MUNA – SIBERSULTRA.com

Kasus dugaan tindak pidana korupsi anggaran publikasi di lingkup DPRD Buton Utara tahun 2023 senilai Rp4,7 miliar resmi dihentikan oleh pihak Kejaksaan.

Penghentian tersebut dilakukan setelah Kejaksaan melakukan pemeriksaan intensif terhadap sejumlah pihak terkait dugaan penyalahgunaan anggaran yang dialokasikan melalui aspirasi atau pokok pikiran (Pokir) anggota legislatif.

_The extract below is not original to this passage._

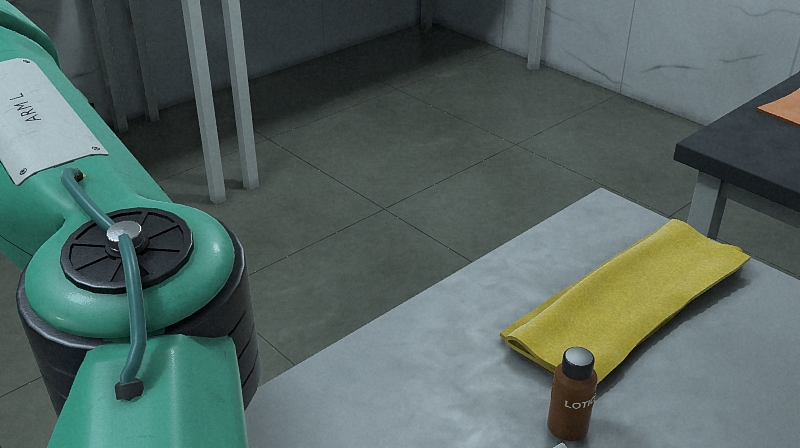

Dari hasil pemeriksaan, tidak ditemukan adanya kerugian negara maupun unsur perbuatan melawan hukum.

Hal itu disampaikan Kepala Seksi Intelijen (Kasi Intel) Kejaksaan Muna, Hamrullah, saat ditemui awak media di ruang kerjanya, Jumat (20/2/2026).

“Kasus ini sudah dihentikan karena tidak ditemukan indikasi kerugian negara maupun tindakan melawan hukum. Kami juga telah memeriksa sejumlah saksi,” ujar Hamrullah.

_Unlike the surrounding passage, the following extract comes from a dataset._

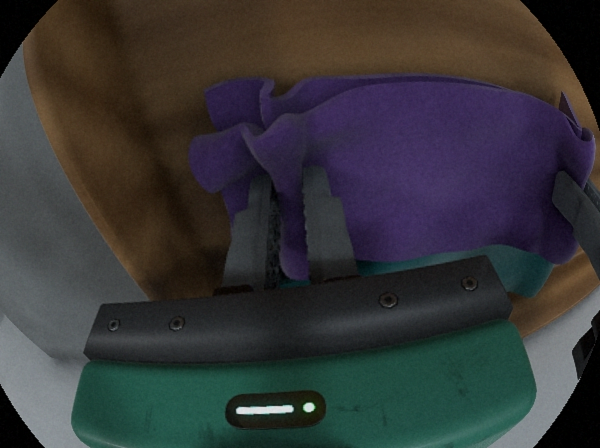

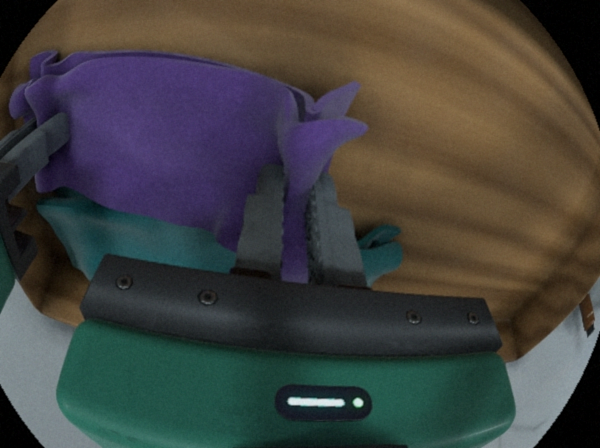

Saat ditanya terkait pemanfaatan anggaran publikasi sebesar Rp4,7 miliar tersebut, apakah telah sesuai peruntukannya dan berdampak pada kesejahteraan masyarakat, Hamrullah menjelaskan bahwa pelaksanaannya mengacu pada nota kesepahaman (MoU) yang diajukan oleh pihak terkait.

Untuk diketahui, anggaran publikasi di DPRD Buton Utara merupakan bagian dari belanja Sekretariat DPRD.

”MTQ

Komponen tersebut mencakup langganan jurnal, surat kabar, majalah, penyediaan bahan bacaan, serta pengadaan produk hukum dan peraturan perundang-undangan.

Sementara itu, aspirasi atau pokok pikiran (Pokir) merupakan usulan masyarakat yang dihimpun melalui kegiatan reses anggota DPRD.

Usulan tersebut kemudian dibahas dalam rapat kerja DPRD dan dimasukkan ke dalam dokumen Rencana Kerja Pemerintah Daerah (RKPD), dengan sumber pendanaan dari Anggaran Pendapatan dan Belanja Daerah (APBD).